Tradizionale post musicale del finesettimana.
Tradizionale band che nessuno si ricorda – la Manfred Mann’s Earth Band.
Chi?
Appunto.
Manfred Mann’s Earth Band.
Una di quelle band che nel nome hanno il nome di un tizio che non è il cantante – come lo Spencer Davis Group, come i Jethro Tull, come gli Steely Dan.
E gli amici ti restituiscono il disco che hai prestato – che è bello, certo, ma…
Ma chi sono ‘sti tizi?
Perché non li ho mai visti in TV?
E quello che canta non si chiama…..
Ormai non se li fila nessuno, i Manfreds – e anche ai vecchi tempi erano un gruppo marginale.
Non per scarso valore, ma per scelta.
Manfred Mann, il tipo menzionato nel nome della band ma che non cantava, suonava le tastiere, era unmusicista di impostazione classica, che citava Holst e Stravinski, non era interessato a stare nell’occhio del ciclone.
Già ai vecchi tempi, quando la band si chiamava solo Manfred Mann (confusione, confusione), lui era più interessato alla strutturamusicale che non all’appeal pop dei suoi brani – curiose miscele di classica, folk e r’n’b.
Vedere la gente che balla su My Name is Jack a Top ofthe Pops nel 1968 è un’esperienza assolutamente surreale.
Ma non più surreale di scoprire che, acquistando una copia del loro album The Good Earth (1974) si adottava una zolla di terra da dedicare a rifugio faunistico in Galles.
Con gli anni ’70, Manfred e i suoi ragazzi si spostano su un sound ancora più intricato, penetrando come guastatori il campo della musica progressive, e nel 1976 trovarono la stabilità con Chris Thompson come vocalist principale, e facendo cover e riarrangiamenti di artisti noti – Bob Dylan – e sconosciuti – Bruce Springsteen, ad esempio.
Blinded by the Light è l’unica canzone scritta da Springsteen arrivata al primo posto della Hot 100 – ma ci è arrivata nella versione della Earth Band.
E pare che al Boss ancora girino…
Ed è certamente per via di una loro cover del Boss, la stranissima For You, che io in questi giorni non riesco a smettere di ascoltare Chance, del 1980, un disco dedicato alla fuga ed alla vita in movimento – aerei, navi, fughe, naufragi.

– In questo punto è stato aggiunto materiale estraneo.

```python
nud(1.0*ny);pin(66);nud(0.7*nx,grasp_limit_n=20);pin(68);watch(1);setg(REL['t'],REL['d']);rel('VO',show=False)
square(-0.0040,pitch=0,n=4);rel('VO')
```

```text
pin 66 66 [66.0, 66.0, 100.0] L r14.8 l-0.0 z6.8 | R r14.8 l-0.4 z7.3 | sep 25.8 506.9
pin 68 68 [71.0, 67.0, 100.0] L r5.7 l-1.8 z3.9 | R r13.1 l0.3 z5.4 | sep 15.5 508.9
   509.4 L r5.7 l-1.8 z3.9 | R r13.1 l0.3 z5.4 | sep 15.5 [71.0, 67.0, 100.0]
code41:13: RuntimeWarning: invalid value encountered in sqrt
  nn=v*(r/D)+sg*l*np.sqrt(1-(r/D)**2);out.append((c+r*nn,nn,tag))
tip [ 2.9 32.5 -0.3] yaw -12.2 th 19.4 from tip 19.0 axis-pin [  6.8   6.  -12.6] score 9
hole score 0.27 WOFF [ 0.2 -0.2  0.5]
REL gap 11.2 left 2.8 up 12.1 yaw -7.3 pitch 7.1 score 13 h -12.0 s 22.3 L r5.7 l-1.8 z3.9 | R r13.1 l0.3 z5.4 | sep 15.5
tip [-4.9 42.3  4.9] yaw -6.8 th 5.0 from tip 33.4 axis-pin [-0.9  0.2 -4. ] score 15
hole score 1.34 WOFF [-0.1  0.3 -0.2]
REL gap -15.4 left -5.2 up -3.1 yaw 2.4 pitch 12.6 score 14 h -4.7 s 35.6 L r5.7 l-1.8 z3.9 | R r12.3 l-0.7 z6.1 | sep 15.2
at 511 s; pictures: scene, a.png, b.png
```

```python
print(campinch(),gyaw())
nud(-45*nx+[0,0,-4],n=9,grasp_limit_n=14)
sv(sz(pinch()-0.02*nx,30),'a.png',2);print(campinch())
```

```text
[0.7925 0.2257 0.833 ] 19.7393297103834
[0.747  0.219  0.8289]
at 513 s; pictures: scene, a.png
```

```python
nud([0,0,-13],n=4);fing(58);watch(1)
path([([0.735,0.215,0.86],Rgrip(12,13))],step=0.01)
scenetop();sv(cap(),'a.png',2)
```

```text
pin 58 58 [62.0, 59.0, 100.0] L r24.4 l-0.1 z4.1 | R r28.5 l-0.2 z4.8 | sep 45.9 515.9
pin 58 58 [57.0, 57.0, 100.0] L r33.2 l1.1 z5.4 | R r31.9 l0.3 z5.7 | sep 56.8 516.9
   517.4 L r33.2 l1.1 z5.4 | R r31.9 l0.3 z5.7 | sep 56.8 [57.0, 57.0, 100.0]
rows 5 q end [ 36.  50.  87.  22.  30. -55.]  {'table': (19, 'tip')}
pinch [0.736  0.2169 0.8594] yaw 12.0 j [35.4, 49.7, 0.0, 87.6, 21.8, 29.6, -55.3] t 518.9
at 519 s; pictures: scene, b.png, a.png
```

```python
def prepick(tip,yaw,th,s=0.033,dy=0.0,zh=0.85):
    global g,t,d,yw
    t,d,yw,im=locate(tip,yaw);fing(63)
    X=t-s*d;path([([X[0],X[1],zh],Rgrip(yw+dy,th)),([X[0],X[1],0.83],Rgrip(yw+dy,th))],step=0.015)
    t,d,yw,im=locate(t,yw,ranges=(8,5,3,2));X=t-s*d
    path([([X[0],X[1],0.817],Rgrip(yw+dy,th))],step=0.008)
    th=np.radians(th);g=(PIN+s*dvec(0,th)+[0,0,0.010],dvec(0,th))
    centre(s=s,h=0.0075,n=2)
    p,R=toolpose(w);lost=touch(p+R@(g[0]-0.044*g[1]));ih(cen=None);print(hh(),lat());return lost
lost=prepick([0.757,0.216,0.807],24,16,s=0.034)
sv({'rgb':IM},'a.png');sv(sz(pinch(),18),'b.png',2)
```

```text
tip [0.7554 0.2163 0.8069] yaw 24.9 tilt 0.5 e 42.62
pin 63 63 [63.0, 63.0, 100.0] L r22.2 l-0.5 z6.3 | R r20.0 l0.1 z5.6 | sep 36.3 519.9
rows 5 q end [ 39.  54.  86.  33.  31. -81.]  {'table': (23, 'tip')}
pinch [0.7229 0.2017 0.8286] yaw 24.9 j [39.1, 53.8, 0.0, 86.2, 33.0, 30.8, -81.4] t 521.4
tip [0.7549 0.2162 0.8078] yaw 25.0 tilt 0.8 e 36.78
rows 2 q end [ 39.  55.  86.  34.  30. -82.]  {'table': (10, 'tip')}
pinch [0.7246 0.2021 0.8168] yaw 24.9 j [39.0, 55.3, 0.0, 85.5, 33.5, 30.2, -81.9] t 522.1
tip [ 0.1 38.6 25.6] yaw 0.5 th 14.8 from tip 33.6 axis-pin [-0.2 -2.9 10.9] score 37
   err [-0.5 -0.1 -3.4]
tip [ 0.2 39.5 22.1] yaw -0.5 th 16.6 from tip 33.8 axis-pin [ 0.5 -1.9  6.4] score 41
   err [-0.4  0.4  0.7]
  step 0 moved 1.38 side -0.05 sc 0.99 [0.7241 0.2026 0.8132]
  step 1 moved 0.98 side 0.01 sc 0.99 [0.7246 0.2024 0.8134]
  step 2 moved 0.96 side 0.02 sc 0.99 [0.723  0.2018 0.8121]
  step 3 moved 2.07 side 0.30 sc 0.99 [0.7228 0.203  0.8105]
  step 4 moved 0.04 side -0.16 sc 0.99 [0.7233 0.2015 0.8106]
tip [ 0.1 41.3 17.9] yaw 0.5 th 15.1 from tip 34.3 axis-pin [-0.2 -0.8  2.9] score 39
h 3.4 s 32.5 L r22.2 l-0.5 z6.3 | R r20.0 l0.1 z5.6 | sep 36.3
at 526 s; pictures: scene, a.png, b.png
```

Princess cards she sends me with her regards
barroom eyes shine vacancy, to see her you gotta look hard
Wounded deep in battle, I stand stuffed like some soldier undaunted
To her Cheshire smile. I’ll stand on file, she’s all I ever wanted.
But you let your blue walls get in the way of these facts honey,
get your carpetbaggers off my back
you wouldn’t even give me time to cover my tracks.
Strana.
Chance ha anche, come gran parte dei dischi dei Manfreds una vena fantastica o fantascientifica – e nello specifico è molto più cyberpunk di tanto cyberpunk conclamato, a cominciare dal brano d’apertura Lies (All thorugh the ’80s), sinistramente profetico.
Insieme con Watch (1978), album del quale mi innamorai per via della copertina, una quindicina di anni or sono – altro disco sulla fuga e sulla scomparsa, sulla perdita di memoria – sono stati la mia colonna sonora durante tutto il periodo di ubuntificazione dei miei sistemi.
Davy’s on the road again
Wearin’ different clothes again
Davy’s turning handouts down
To keep his pockets clean
Ed un suo senso in fondo ce l’ha – furono proprio i Manfreds, a metà anni ’80, ad aggirare una serie di mandati di cattura sudafricani per poter entrare in Sud Africa incidere Somewhere in Afrika con musicisti invisi al regime dominante.
Per i Manfred, gruppo marginale tutt’ora in attività, il concetto di “ubuntu” era evidentemente chiaro a livello istintivo.